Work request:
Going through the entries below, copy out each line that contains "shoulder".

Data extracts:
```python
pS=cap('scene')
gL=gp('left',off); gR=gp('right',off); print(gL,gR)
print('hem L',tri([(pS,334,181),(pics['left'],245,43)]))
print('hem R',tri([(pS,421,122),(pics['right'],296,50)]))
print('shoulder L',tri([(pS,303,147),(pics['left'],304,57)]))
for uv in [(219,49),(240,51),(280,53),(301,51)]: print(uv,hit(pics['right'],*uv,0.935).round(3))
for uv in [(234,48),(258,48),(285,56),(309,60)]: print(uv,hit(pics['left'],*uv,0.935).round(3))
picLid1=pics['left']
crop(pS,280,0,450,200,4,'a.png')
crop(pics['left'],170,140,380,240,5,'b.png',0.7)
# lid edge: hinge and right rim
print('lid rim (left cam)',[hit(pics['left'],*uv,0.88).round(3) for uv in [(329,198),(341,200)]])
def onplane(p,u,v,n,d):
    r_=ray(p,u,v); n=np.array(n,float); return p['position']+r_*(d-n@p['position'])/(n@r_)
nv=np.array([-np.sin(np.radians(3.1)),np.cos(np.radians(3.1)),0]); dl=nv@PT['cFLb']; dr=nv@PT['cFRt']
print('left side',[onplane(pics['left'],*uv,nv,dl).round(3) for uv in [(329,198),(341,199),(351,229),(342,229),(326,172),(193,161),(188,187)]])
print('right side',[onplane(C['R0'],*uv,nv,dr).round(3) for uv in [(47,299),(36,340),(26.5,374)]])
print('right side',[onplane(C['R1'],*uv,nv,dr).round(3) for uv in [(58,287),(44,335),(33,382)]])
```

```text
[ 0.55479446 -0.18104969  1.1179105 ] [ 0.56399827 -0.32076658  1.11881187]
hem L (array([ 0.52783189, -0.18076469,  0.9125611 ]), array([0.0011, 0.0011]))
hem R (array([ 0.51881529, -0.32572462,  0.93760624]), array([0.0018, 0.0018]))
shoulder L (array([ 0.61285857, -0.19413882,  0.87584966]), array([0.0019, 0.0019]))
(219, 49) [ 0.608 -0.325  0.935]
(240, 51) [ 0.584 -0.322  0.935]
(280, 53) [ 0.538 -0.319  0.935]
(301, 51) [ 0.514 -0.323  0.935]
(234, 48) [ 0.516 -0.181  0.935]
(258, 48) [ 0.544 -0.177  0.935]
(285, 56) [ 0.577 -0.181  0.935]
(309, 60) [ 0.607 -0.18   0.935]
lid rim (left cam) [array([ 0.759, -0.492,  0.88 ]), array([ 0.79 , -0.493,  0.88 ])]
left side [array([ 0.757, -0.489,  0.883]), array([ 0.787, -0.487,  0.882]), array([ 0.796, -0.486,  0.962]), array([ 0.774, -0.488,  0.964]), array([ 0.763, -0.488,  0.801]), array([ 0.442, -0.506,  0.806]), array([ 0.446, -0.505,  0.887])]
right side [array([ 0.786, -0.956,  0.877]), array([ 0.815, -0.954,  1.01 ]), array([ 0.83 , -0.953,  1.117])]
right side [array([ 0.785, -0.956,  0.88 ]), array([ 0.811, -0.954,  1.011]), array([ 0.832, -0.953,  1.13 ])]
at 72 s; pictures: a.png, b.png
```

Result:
print('shoulder L',tri([(pS,303,147),(pics['left'],304,57)]))
shoulder L (array([ 0.61285857, -0.19413882,  0.87584966]), array([0.0019, 0.0019]))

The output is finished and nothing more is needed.